Paco, no. Paco no odia a Cleopatra. Al principio, le resultaba indiferente. Más que indiferente, invisible. Él no tenía ojos para nadie ni para nada que no fuese el cuerpo de la niña. Era como una obsesión, se pasaba las horas mirándola y el resto del tiempo recordándola, hasta que le vio una teta a Cleopatra y ese otro pensamiento pasó a formar parte de su cabeza y de su vida.

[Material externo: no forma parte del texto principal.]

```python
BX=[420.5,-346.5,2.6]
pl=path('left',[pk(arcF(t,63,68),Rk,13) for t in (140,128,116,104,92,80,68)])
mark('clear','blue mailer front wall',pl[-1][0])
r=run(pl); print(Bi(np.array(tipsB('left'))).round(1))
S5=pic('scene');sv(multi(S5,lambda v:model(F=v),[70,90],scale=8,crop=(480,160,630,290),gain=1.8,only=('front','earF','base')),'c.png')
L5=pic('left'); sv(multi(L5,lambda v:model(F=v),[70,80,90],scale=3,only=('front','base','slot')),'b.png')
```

Ella se ducha todas las mañanas antes de salir a trabajar (Pilar tuvo que dar su consentimiento, por más que él le dijo que podía hacerlo). Lo normal es que cuando él llegue ella ya esté aseada, pero ese día Paco pudo dormir menos de lo habitual (que ya es poco) y se presentó mucho antes a la habitación de su hija. Cleopatra entreabrió la puerta del baño, que es pequeño y no tiene ventana, para que saliese el vaho (le encanta el agua casi hirviendo) y se desempañasen los cristales. Paco no le hacía caso porque estaba ensimismado peinando a María José y contándole que
Jim
había intentado montar a un perro en el parque cuando le había sacado a hacer pis (deberías haberlo visto, te habrías reído, ese perro tuyo nos ha salido un poco marica) pero Cleopatra se puso a canturrear en voz baja una canción que él no conocía y que resultó ser un tema salsero de Gilberto Santa Rosa (qué manera de quererte qué manera, qué manera de quererte qué manera, dónde podré vivir sino en tu cuerpo, tu cuerpo febril de lirio, oleajeeeeee incontenible del deseooooo que libere mi cuerpo del
hechisooooooo
) y él no pudo evitar sorprenderse (ella siempre estaba tan triste…), ni sonreír (ella cantaba tan mal…), ni girarse hacia el lugar del que provenía la voz, y entonces, por uno de esos resquicios de la vida, de la casualidad, y de la puerta, la vio (la teta). Cleopatra tenía el pelo envuelto en una toalla y el cuerpo desnudo. Por la postura, sólo podía verle la parte alta de la espalda, nada erótica, por otra parte, pero el espejo medio empañado le regaló la imagen borrosa del pecho de Cleopatra. ¿Cuánto tiempo hacía que no veía uno así de esa manera, generoso, inocente? Demasiado. Los de Pilar no lo eran; siempre traían consigo el recuerdo de una pelea, de un reproche, del favor que le hacía su mujer dejándole que los viera, que los tocara, que los tuviera cerca. Aún era joven. A su edad, había hombres (casi todos) que disfrutaban de la vida, de las mujeres, del sexo, pero él… ¿Cuándo había sido la última vez? ¿Podía recordarlo? Claro que sí. La tenía grabada, por ser la última y por ser desastrosa.